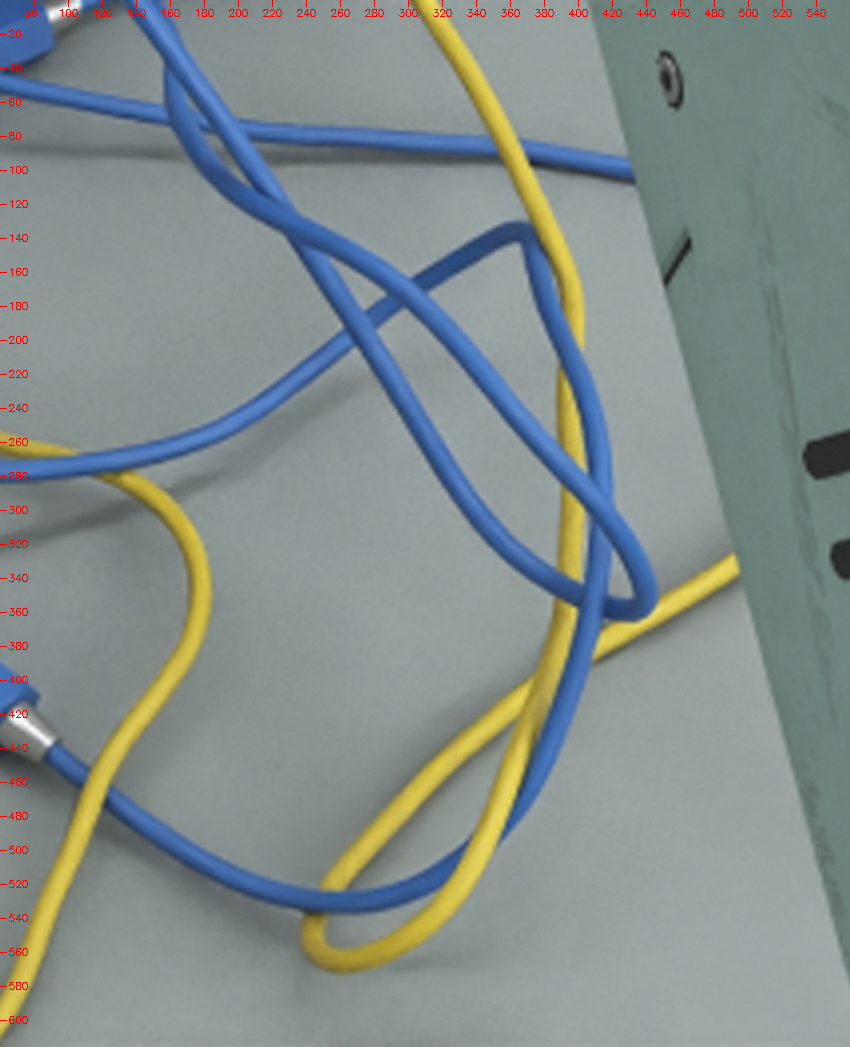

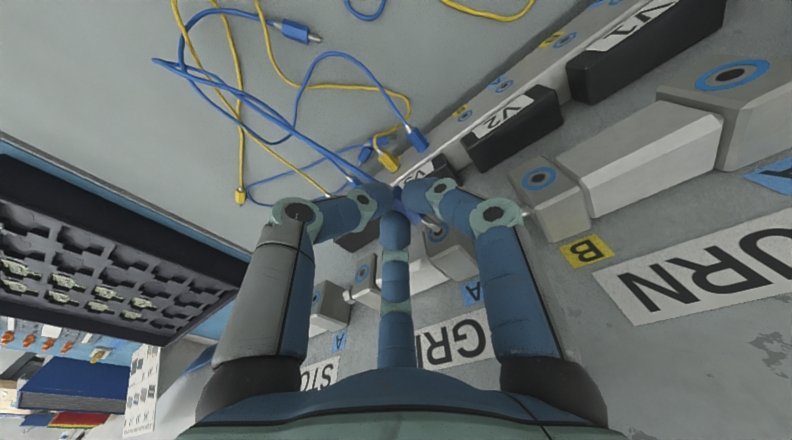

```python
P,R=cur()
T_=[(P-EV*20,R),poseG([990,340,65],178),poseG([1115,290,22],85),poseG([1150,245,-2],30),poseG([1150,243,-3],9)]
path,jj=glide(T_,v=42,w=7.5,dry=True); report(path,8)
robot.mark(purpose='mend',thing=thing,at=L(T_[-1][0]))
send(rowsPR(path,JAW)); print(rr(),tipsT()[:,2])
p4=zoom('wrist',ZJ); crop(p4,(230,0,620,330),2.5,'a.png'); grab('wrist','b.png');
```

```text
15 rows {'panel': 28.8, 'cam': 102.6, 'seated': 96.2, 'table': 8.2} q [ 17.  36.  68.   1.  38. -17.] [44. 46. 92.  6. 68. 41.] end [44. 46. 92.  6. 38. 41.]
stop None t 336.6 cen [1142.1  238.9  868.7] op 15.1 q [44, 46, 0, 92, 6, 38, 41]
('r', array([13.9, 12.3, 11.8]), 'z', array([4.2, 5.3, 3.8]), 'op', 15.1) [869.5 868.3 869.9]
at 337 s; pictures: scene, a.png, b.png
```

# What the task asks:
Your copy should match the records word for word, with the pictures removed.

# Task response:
```python
P,R=cur()
T_=[(P-EV*20,R),poseG([990,340,65],178),poseG([1115,290,22],85),poseG([1150,245,-2],30),poseG([1150,243,-3],9)]
path,jj=glide(T_,v=42,w=7.5,dry=True); report(path,8)
robot.mark(purpose='mend',thing=thing,at=L(T_[-1][0]))
send(rowsPR(path,JAW)); print(rr(),tipsT()[:,2])
p4=zoom('wrist',ZJ); crop(p4,(230,0,620,330),2.5,'a.png'); grab('wrist','b.png');
```

```text
15 rows {'panel': 28.8, 'cam': 102.6, 'seated': 96.2, 'table': 8.2} q [ 17.  36.  68.   1.  38. -17.] [44. 46. 92.  6. 68. 41.] end [44. 46. 92.  6. 38. 41.]
stop None t 336.6 cen [1142.1  238.9  868.7] op 15.1 q [44, 46, 0, 92, 6, 38, 41]
('r', array([13.9, 12.3, 11.8]), 'z', array([4.2, 5.3, 3.8]), 'op', 15.1) [869.5 868.3 869.9]
at 337 s; pictures: scene, a.png, b.png
```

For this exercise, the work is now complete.